The world’s most populous country has reached a pivotal moment: China’s population has begun to shrink, after a steady, yearslong decline in its birthrate that experts say is irreversible.

The government said on Tuesday that 9.56 million people were born in China last year, while 10.41 million people died. It was the first time deaths had outnumbered births in China since the Great Leap Forward, Mao Zedong’s failed economic experiment that led to widespread famine and death in the 1960s.

Chinese officials have tried for years to slow down the arrival of this moment, loosening a one-child policy and offering incentives to encourage families to have children. None of those policies worked.
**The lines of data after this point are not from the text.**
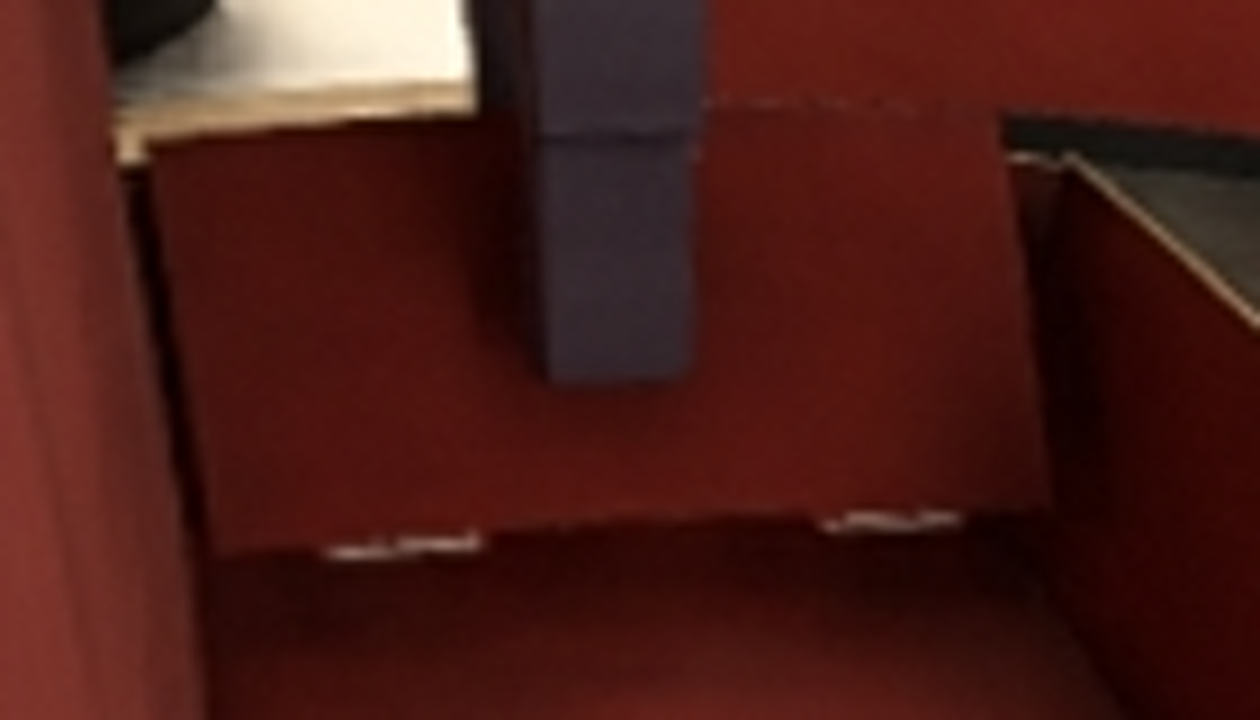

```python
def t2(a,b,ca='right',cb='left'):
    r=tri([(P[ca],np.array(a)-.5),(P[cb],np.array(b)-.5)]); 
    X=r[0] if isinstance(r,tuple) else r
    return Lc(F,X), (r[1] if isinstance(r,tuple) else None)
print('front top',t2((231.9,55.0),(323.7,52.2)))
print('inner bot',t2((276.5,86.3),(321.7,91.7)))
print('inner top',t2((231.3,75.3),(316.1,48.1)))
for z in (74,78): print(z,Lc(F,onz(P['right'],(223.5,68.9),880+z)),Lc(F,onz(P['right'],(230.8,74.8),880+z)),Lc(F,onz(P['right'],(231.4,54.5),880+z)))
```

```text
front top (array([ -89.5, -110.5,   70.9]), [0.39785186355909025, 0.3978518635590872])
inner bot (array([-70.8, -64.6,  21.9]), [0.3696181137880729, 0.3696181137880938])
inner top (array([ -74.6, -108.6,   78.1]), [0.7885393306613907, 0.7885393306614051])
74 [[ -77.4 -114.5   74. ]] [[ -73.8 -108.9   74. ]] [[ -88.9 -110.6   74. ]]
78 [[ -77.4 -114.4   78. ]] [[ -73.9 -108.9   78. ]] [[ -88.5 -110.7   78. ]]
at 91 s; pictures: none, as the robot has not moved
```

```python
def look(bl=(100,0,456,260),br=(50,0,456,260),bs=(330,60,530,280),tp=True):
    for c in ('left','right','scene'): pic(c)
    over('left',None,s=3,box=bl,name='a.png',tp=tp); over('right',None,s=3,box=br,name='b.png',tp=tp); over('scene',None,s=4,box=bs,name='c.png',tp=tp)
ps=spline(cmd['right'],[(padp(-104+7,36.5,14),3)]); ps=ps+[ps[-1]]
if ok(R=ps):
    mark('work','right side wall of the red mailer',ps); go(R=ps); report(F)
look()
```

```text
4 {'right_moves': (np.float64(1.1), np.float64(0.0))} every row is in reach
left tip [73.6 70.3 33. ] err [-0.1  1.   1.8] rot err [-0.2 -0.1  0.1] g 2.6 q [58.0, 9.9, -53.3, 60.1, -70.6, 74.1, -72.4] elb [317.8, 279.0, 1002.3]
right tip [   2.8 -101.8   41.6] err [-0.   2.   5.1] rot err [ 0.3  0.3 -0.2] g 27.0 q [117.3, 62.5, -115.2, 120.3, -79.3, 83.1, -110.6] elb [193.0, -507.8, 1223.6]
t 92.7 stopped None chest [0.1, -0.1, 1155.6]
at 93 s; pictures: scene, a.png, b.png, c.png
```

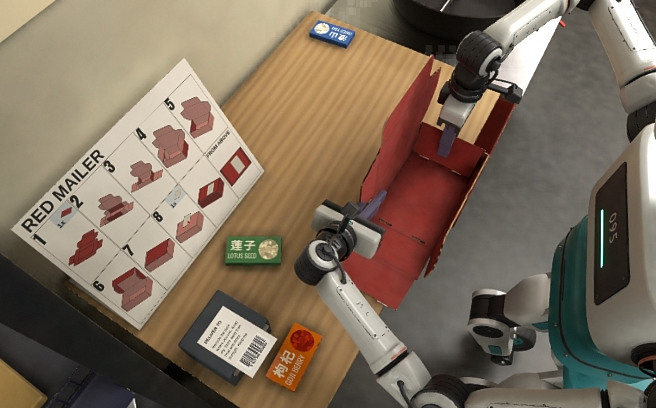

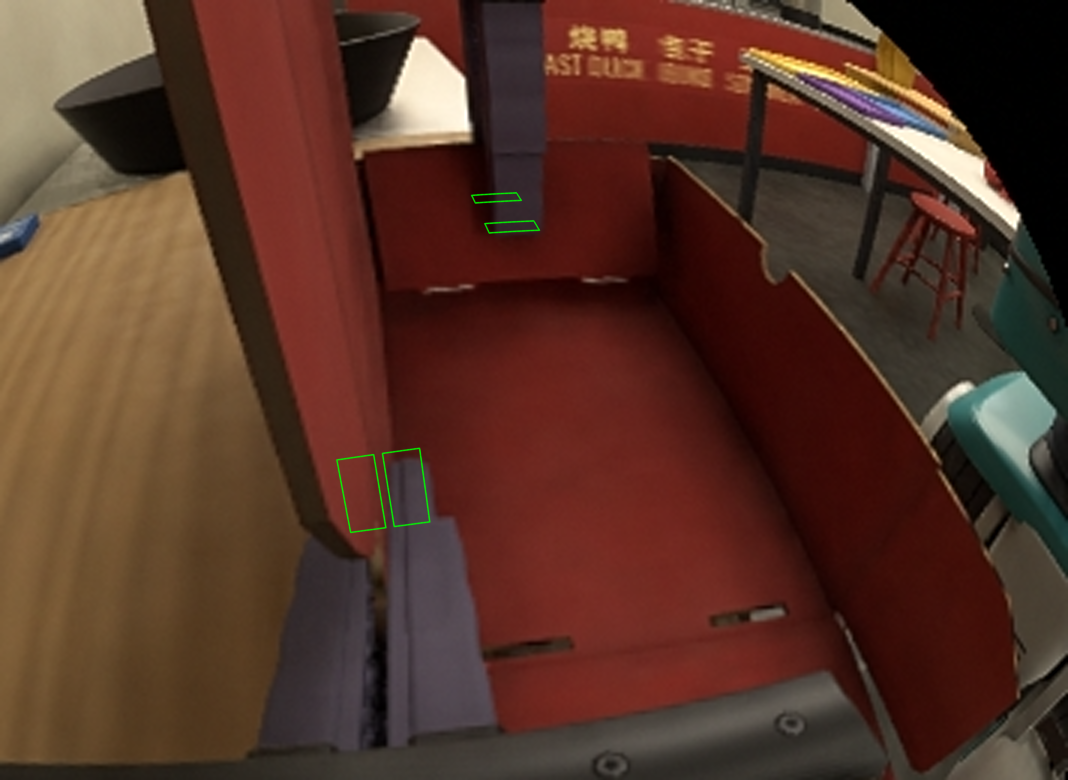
Now, facing a population decline, coupled with a long-running rise in life expectancy, the country is being thrust into a demographic crisis that will have consequences not just for China and its economy but for the world.

Indeed, data released on Tuesday showed that the Chinese economy last year had one of its worst performances since 1976, the year Mao died.
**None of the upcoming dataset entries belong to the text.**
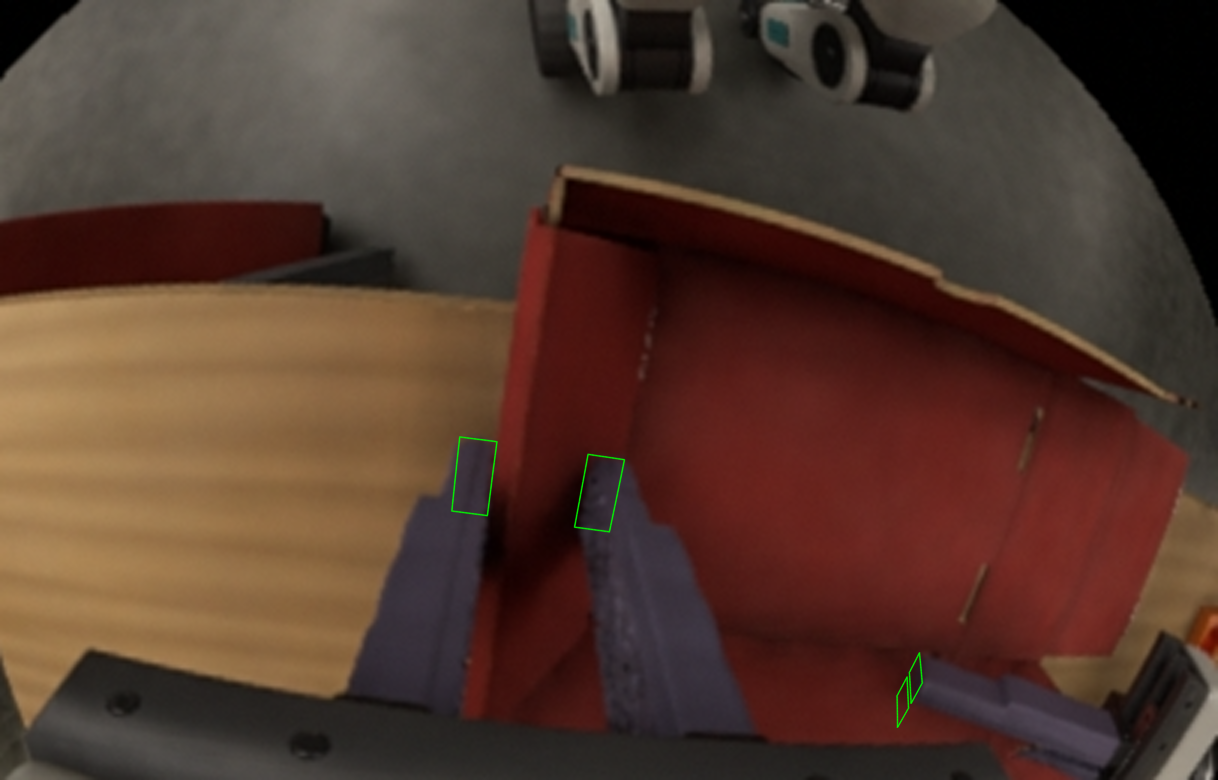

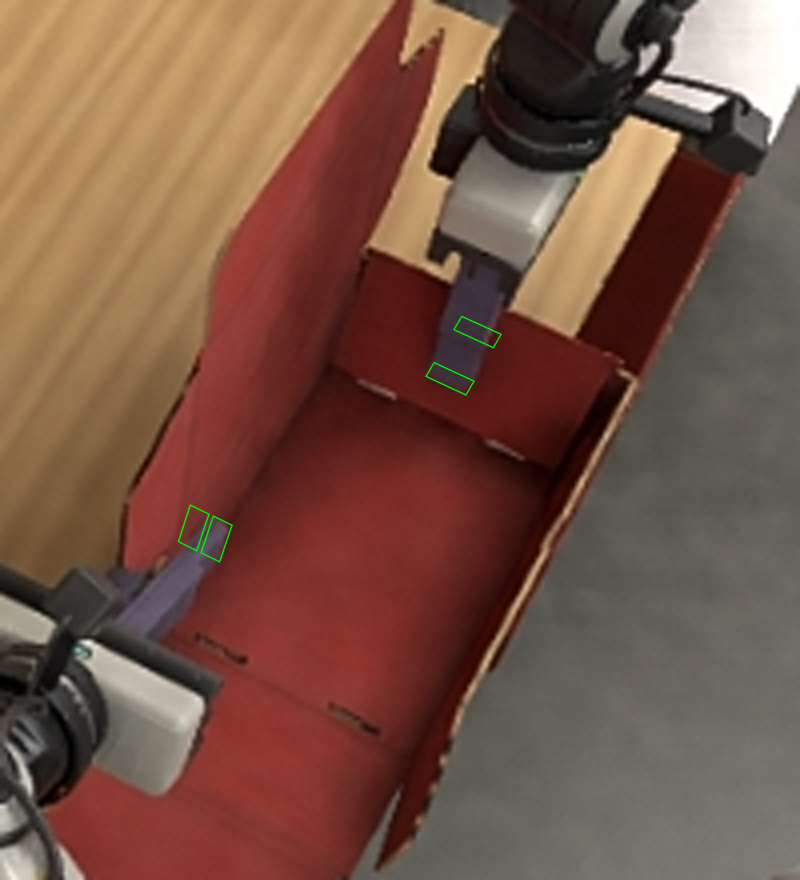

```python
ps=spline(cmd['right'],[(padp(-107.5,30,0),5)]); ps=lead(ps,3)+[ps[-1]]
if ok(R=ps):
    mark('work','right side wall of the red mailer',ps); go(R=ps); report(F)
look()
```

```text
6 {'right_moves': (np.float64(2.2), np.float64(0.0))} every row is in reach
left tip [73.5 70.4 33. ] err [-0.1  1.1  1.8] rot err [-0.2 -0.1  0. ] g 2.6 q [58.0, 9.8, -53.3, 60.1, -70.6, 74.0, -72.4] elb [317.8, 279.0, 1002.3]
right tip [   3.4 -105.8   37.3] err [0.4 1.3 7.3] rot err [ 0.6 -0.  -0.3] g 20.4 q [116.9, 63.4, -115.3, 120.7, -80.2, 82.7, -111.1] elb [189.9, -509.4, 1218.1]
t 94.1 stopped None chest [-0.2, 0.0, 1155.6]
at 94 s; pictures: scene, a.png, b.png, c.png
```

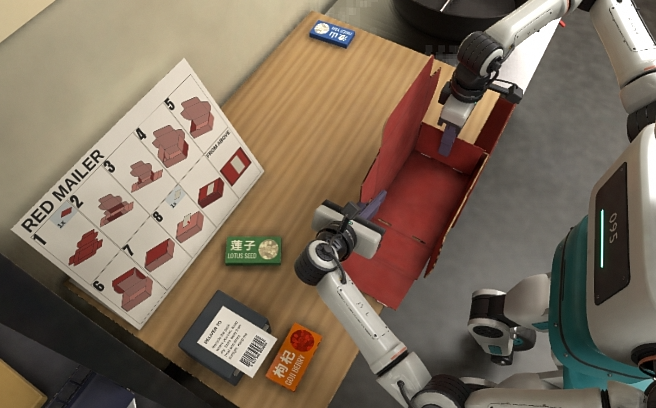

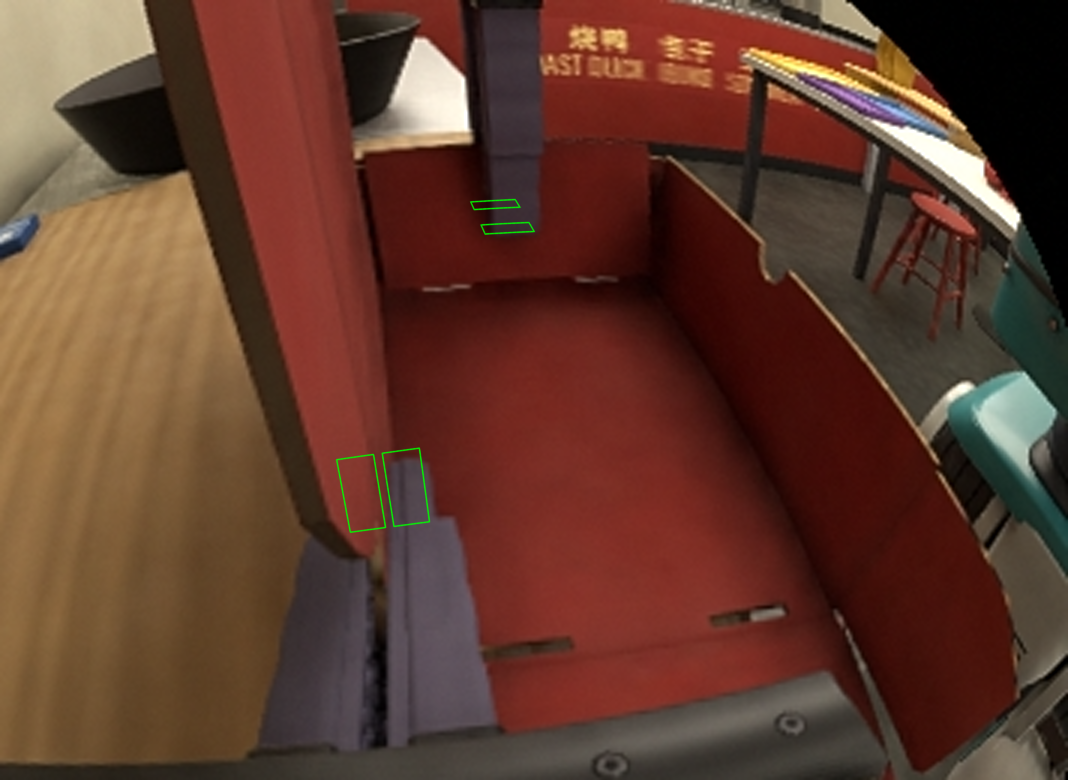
Anecdotal reporting suggests couples don’t even want to entertain having a second child for the most part. On top of that, women are increasingly okay with the idea of not having children at all. None of that will move the needle in the right direction for Beijing. http://bit.ly/3iJ9stZ


But population decline be damned! China has been hitting a welcome milestone scientifically. Per The Wire India,

By at least one measure, China now leads the world in producing high-quality science. My research shows that Chinese scholars now publish a larger fraction of the top 1% most cited scientific papers globally than scientists from any other country.

I am a policy expert and analyst who studies how governmental investment in science, technology and innovation improves social welfare. While a country’s scientific prowess is somewhat difficult to quantify, I’d argue that the amount of money spent on scientific research, the number of scholarly papers published and the quality of those papers are good stand-in measures.
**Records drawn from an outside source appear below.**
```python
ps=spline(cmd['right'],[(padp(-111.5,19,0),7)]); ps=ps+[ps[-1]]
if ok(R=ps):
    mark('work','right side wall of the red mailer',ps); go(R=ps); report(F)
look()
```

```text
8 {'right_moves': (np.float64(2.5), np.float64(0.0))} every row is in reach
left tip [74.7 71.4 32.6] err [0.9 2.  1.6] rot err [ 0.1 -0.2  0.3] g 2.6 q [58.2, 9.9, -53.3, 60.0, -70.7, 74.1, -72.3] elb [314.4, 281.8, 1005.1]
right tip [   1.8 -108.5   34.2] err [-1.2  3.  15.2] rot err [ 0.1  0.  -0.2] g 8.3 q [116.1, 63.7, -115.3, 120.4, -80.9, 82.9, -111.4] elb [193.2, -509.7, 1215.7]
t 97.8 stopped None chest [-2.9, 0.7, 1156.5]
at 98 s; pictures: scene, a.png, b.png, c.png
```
China is not the only nation to drastically improve its science capacity in recent years, but China’s rise has been particularly dramatic. This has left US policy experts and government officials worried about how China’s scientific supremacy will shift the global balance of power. China’s recent ascendancy results from years of governmental policy aiming to be tops in science and technology. The country has taken explicit steps to get where it is today, and the US now has a choice to make about how to respond to a scientifically competitive China.

So it’s not all unwanted news in the Middle Kingdom. http://bit.ly/3ZMrlJk


A new study suggests scientists may have been inadvertently underreporting how much the planet has been warming due to atmospheric dust. According to The Guardian,

Dust that billows up from desert storms and arid landscapes has helped cool the planet for the past several decades, and its presence in the atmosphere may have obscured the true extent of global heating caused by fossil fuel emissions.

Atmospheric dust has increased by about 55% since the mid-1800s, an analysis suggests. And that increasing dust may have hidden up to 8% of warming from carbon emissions.

The analysis by atmospheric scientists and climate researchers in the US and Europe attempts to tally the varied, complex ways in which dust has affected global climate patterns, concluding that overall, it has worked to somewhat counteract the warming effects of greenhouse gasses. The study, published in Nature Reviews Earth and Environment, warns that current climate models fail to take into account the effect of atmospheric dust.

It’s always something, isn’t it? http://bit.ly/3iRL9Kp


Ending on a positive note… Sundance Film Festival is back! By that I mean back in person. For the past couple of year, the festival has been doing the virtual thing. Not any more. Per the Associated Press,

If the past two years have proved anything, it’s that Sundance doesn’t need its picturesque mountainside location to thrive. After all, it was at a virtual edition that the festival hosted the premiere of “ CODA,” which would become the first Sundance movie to win best picture at the Oscars. “Summer of Soul,” another virtual Sundance premiere, also won best documentary last year, and both are getting encore, in-person screenings this year.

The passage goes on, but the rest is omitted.